An old untended road leads to the beginning of the path to Susita. To get to the path you have two options. From the Golan: Turn right at the Afik junction and drive towards Kfar Haruv on road number 98. 2 km. down the road, another road branches off to the right. This is the top entrance to the untended road leading to Susita. Drive carefully down this road for 4.5 km. until you see a small parking area on your right - with a green Israel Nature and Parks Authority sign in front of it. The path to Susita starts here.
The alternative way to get to the path is to enter the road to Susita from the Sea of Galilee side. The road starts opposite the entrance to the Ein Gev holiday village (not the entrance to the kibbutz). It is marked with a large "Do not enter" sign - so that the Road Works Department will not be sued. Enter at your own peril. Drive for 3.5 km. up the road. Just before you reach the parking area, there is a hairpin turn in the road. At this spot, the road paving has broken up and you need to drive very carefully. Take the outer edge of the road. After another hairpin turn, you will see the Parks Authority sign on your left in front of the little parking area.

Up the Path
The path to Susita is marked in black. It runs along the same ridge followed by the eastern approach way to Susita. The path runs between two fenced mine fields (the mine fields are marked - see photo). Do not deviate from the path.
At the beginning of the path, you are in one of Hippos' two cemeteries. Notice the carved stone graves strewn all around the path. As you walk up the path you will see portions of a basalt stone pipe that brought water via an aqueduct from the springs of Ein Fik, situated in the ravine far off to your right. The path enters Susita through the city's eastern gate.

Touring the Town
Susita is not your regulated tourist site. There are no organized paths, walkways, railings and fences. As you walk down the path from the eastern gate you are actually walking along the Decumanus Maximus - Roman Susita's main road. Near the gate some of the basalt flagstones of this road have been exposed.
About 50 meters from the gate, on your left, is an entrance to a tunnel. This is a covered trench used by the Israeli forces stationed here until 1967 - under the Syrians guns on the Golan.

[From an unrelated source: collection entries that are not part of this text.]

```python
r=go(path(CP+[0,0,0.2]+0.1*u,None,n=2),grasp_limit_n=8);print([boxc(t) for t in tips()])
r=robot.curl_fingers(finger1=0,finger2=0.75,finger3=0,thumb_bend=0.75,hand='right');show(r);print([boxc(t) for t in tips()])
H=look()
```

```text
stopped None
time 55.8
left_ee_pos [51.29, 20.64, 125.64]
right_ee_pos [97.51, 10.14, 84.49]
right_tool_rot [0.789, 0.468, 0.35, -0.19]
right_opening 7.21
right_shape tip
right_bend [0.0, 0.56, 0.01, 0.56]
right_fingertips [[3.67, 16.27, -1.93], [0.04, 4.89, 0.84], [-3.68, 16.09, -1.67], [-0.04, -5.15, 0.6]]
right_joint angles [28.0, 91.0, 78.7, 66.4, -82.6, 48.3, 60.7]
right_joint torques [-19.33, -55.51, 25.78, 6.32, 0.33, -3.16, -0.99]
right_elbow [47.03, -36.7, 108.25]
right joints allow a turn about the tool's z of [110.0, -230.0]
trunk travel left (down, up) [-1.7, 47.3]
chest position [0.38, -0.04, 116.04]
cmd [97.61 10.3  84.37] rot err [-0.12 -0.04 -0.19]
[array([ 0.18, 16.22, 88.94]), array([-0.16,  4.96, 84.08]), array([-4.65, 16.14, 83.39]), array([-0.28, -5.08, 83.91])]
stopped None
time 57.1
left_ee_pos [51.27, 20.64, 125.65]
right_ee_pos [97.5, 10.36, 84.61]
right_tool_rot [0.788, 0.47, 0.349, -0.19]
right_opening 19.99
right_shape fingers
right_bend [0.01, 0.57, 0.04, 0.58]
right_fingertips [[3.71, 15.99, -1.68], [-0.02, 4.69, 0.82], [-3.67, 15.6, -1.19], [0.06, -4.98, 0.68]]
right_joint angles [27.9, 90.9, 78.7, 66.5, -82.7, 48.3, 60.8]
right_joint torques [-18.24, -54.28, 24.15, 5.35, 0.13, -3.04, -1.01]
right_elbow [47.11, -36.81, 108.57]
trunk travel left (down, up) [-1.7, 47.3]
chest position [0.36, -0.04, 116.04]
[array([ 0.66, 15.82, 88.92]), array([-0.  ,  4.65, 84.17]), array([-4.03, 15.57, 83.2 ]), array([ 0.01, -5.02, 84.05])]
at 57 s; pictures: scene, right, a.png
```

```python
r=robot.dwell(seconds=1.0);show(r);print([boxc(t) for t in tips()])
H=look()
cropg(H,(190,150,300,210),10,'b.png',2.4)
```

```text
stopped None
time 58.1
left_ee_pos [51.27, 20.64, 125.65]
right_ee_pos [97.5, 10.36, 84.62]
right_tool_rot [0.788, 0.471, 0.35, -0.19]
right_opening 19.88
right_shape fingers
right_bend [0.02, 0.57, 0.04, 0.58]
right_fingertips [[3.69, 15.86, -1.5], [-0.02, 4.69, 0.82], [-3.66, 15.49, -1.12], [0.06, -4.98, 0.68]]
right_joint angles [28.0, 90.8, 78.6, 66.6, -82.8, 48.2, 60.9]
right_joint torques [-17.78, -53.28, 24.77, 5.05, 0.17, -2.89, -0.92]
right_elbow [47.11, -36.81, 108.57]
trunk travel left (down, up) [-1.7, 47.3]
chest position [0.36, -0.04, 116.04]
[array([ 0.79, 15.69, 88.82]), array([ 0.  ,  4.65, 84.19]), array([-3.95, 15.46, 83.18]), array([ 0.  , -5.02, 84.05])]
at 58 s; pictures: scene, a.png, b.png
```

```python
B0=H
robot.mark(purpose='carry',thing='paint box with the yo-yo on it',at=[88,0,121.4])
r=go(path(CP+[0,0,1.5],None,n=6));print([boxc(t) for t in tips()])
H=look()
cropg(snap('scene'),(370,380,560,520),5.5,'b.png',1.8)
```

The trench runs through ancient Susita's water system. The tunnel led to Israel's easternmost bunker, which you walked by as you entered the city gate. Just under the bunker, the old border marker between the British Mandate in Palestine and the French Mandate in Syria still stands.

You can now walk through the tunnel to the center of the town, or, if old tunnels are not your thing, continue along the path. Either way you will reach two buildings - to the left and right of the path. These were the headquarters and dining room of the Israeli outpost. Even though they were military installations, great care was taken in order to try and make them fit into the ancient site. From the verandah of the building on the left a panoramic view of the Sea of Galilee opens up. Just in front of the verandah are the remains of Byzantine Susita's cathedral.

The Forum
Follow the path westward, in the general direction of the Sea of Galilee. It is unexcavated, dusty, and full of rocks. But 150 meters along the path you will reach the excavated part of the Decumanus Maximus. Walk west along the Decumanus to the forum. Dozens of granite columns are strewn all around. The ones that haven't been moved are all lying in the same direction as a result of the earthquake (similar to the columns in the cathedral). At the western edge of the forum stand the remains of the Imperial Roman Temple. Just in front of the temple is a huge intact cistern. (The biggest Byzantine cistern ever found. Take care - don't fall in!) To your right, on the northern edge of the forum is a large wall made out of blocks with carved, raised margins. The blocks are laid as headers and benders (one set lengthways, the other set sideways). This kind of construction is typical of the Hellenistic period. The wall is the southern edge of a huge platform on which stood the Greek temple of Hippos. On top of the platform, two large churches were built as soon as Hippos turned Christian. After examining the churches (there are two more further to the east), return to the forum. Now walk to the Roman Temple at the western edge of the forum and locate the unpaved road that leads past the right side of the structure towards the Sea of Galilee.

To the Western Gate
Walk down the road. You are still on the decumanus maximus, a fact easy to discern by the column bases protruding out of the ground (the columns themselves are still buried underneath). As you walk down you will see a large mound on your right. Inside it is Hippos' theater - still waiting to be excavated. 150 meters further down the road, on your left, you will pass an old shed - from the Israeli military days. To you right are the remains of the pulley that used to pull the supply cable car up the mountain. Past the shed, you will reach a fork in the road. Take the left fork and continue for another 50 meters until the road ends. In front of you is yet another church - the one that was thought to be a synagogue. The mosaic on the floor is covered with sand.

Back to the Car
From here you can return to the car the same way that you came up - or cut around the back of the church and walk along the paths in the general direction of the forum (don't do this if you don't have a good sense of direction). You are now walking over the remains of the city - lying in ruin since the earthquake of 749. Walls, stones, doorways, and lintels are strewn all over the place - waiting for the excavator to put them together again.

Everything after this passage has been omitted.